If all those elements are new to you, I strongly suggest that you take the time to read the introduction.
I will however insist on two of them

Accessible and timely

Observability is key in digital, and financial data is no exception. Also, proactive behavior (look for data and decide with rules) is prefered to passive behavior (log and observe later) as the time to react will highly influence the size of each drift.

For each of your financial measures, your goal will be to use automated tools to create the measures that you want to use. For that, you can use native cloud tools from your cloud provider like AWS or Azure cost management, or multi-cloud solutions like CloudHealth or CWOM.

They will help you not only to measure but also to take actions when discrepencies are found.

Variable cost model of cloud

In digital, your direct demand (customer) or your response to the demand (processing), will vary overtime.
Any excess provisioning needs to be considered as a loss and avoided as much as possible.

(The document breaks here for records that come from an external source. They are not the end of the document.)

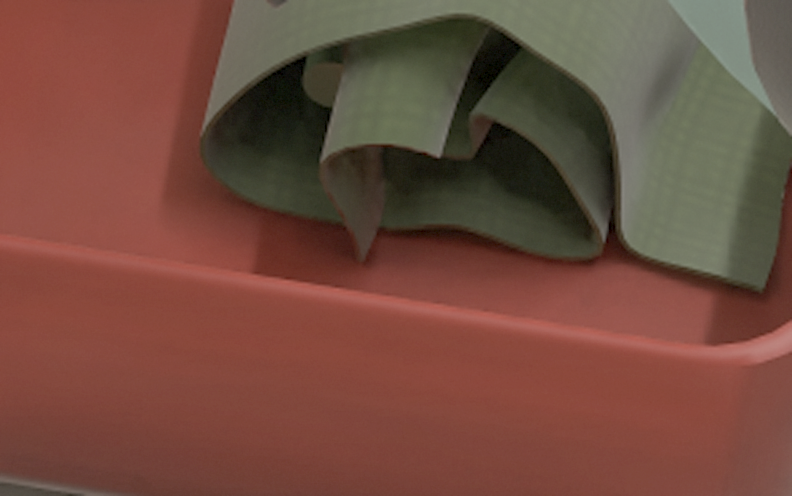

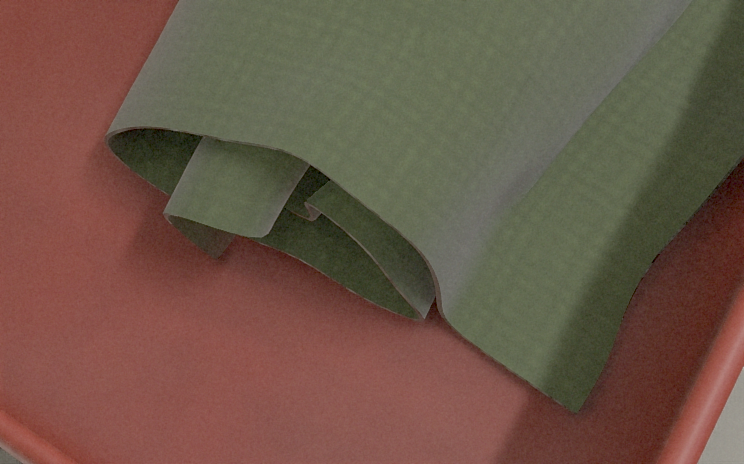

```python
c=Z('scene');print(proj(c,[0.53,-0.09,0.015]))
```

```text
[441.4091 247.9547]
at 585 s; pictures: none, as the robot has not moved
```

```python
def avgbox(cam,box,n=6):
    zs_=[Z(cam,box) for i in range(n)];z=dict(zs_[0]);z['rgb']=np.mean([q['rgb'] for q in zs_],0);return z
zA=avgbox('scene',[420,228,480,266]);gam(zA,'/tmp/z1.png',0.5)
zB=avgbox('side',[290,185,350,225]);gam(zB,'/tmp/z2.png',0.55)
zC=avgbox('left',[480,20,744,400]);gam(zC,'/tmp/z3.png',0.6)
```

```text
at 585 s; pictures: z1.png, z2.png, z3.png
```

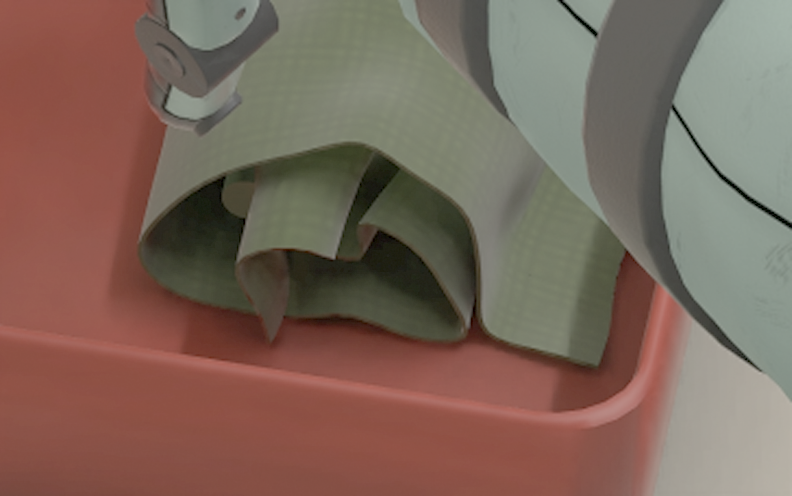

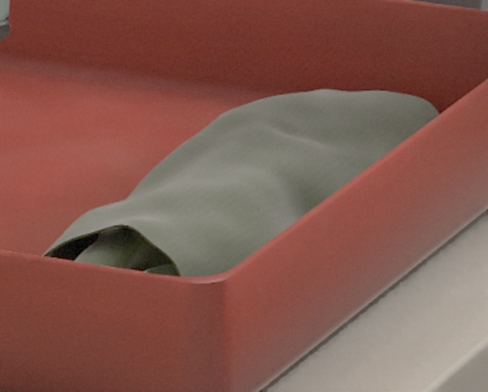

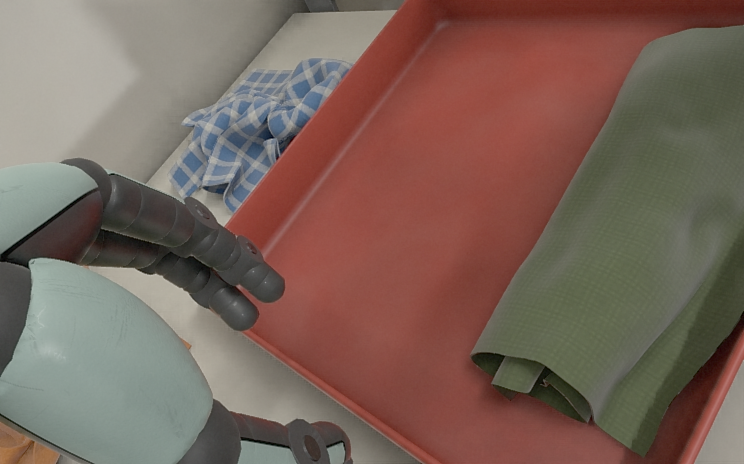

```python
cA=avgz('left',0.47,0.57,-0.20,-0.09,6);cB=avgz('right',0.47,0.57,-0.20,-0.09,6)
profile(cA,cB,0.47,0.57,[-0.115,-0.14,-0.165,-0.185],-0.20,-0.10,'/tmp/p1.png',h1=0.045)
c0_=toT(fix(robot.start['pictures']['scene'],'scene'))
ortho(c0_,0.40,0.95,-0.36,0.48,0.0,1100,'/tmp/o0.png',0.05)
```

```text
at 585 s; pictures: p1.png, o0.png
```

Otherwize, as highlight in the first part of this post, your investement will not be efficient

Drive with data model

In the post From data to data model, I explained how data models are tools to move from history observation (measure) to forecast.

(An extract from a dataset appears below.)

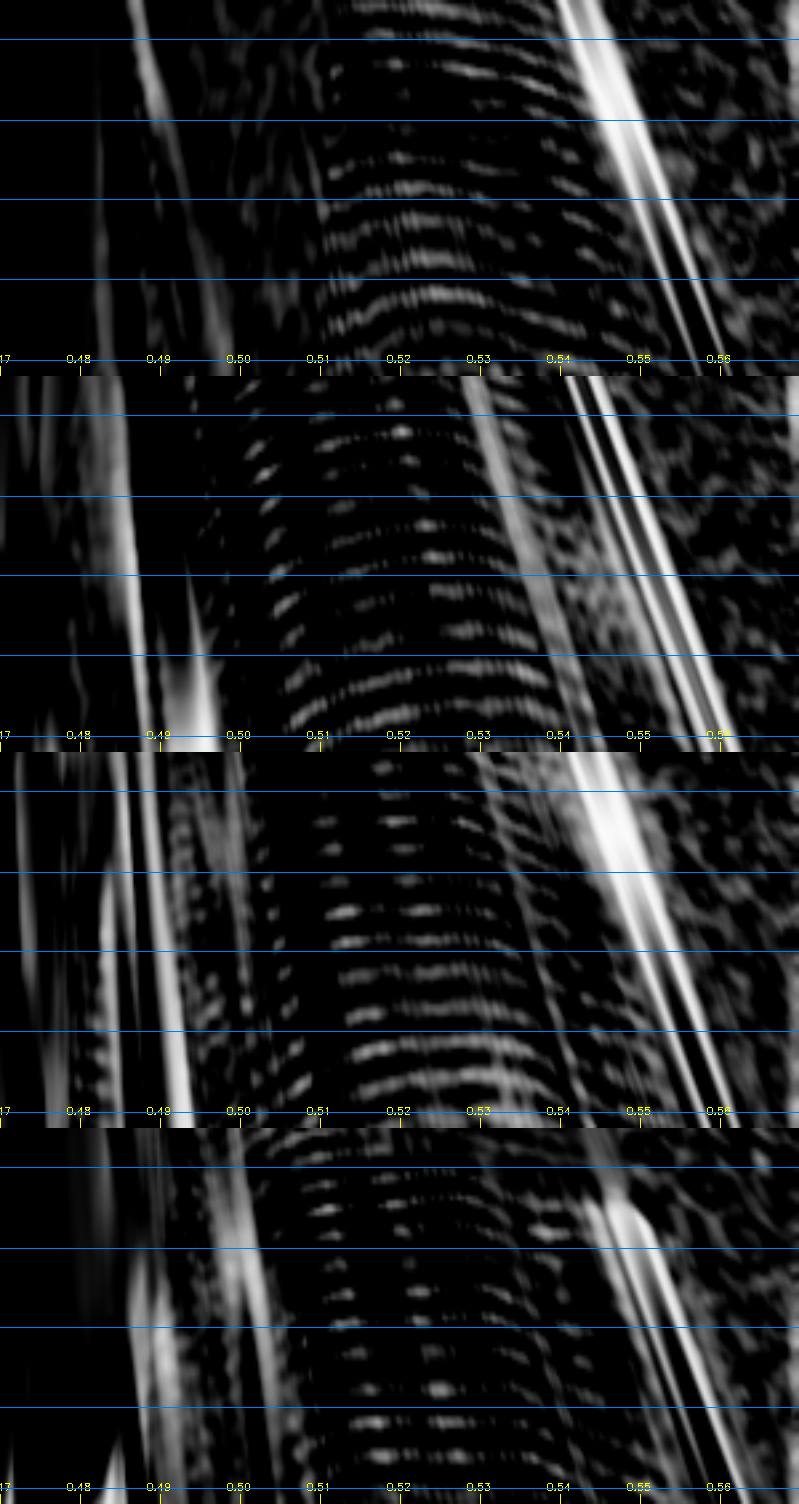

Your financial model is the profitability driver of your product and need to be based on the business data input of your product

To understand this, let’s look at this view provided by Aviation Week Network based on the IATA avionic organization forecast

https://aviationweek.com/aerospace-defense-2021/civil-aviation/airlines-bet-traffic-comeback-second-half-2021

As you can see, before COVID, the business projection of the industry was really promissing and as digital products were having their own high take rate forecast, many business models were having a break heaven point (BEP) really promissing.

With the new industry forecast, all business models need to be reeavaluated and the evolution of the expense realigned with them. But this can be challenging if you have not separated deployment, development and take rate impacts in your demand model

This is, of course, an unusual scenario that have strike the entire industry, but this illustrate the importance to have an automatic data model that can evolve after the initial product launch assessement and drive the execution and operation of your product

The financial model will define the target shape of each of the measure (average and range of uncertainty) so that you can detect anomalies and/or anticipate actions.

For example, if you add all product minimal computing consumption for the incoming year, you can define the needed reserved capacity that you can buy from your provider and reduce by 30% to 70% the associated expense.

What else ?

An expresso ? Maybe for your personal comfort, but more seriously, from those 3 first actions, you need then to be sure that this redirection effort is persistent.

In this post, I have not touched the others factors that concur to the customer satisfaction (user experience, functions, operation, security, reliability and performance), but they are of course also essential to the success of the product.

However, if we stay focused on the financial profitability, I would like to come back to on example of leak listed in the first part of the post.

On the example of the licences, the success of this management will rely on the knowledge of

  • type of licence (functions availables)
  • granularity of the licence (by year, by user, by instance …)
  • usage condition (limits, reasignement …)
  • ramp up/down speed (time to procure)

We use generally the term “on demand”, but as you can see, the condition of the on-demand will generate different type of questions that you will need to answer with the model.

Also, as you have probably realize, you will provide the global direction but each of your team member will be part of its success and the communication is key.

This can be achieved by standard communication or by simply giving secured targeted access to the tool to them.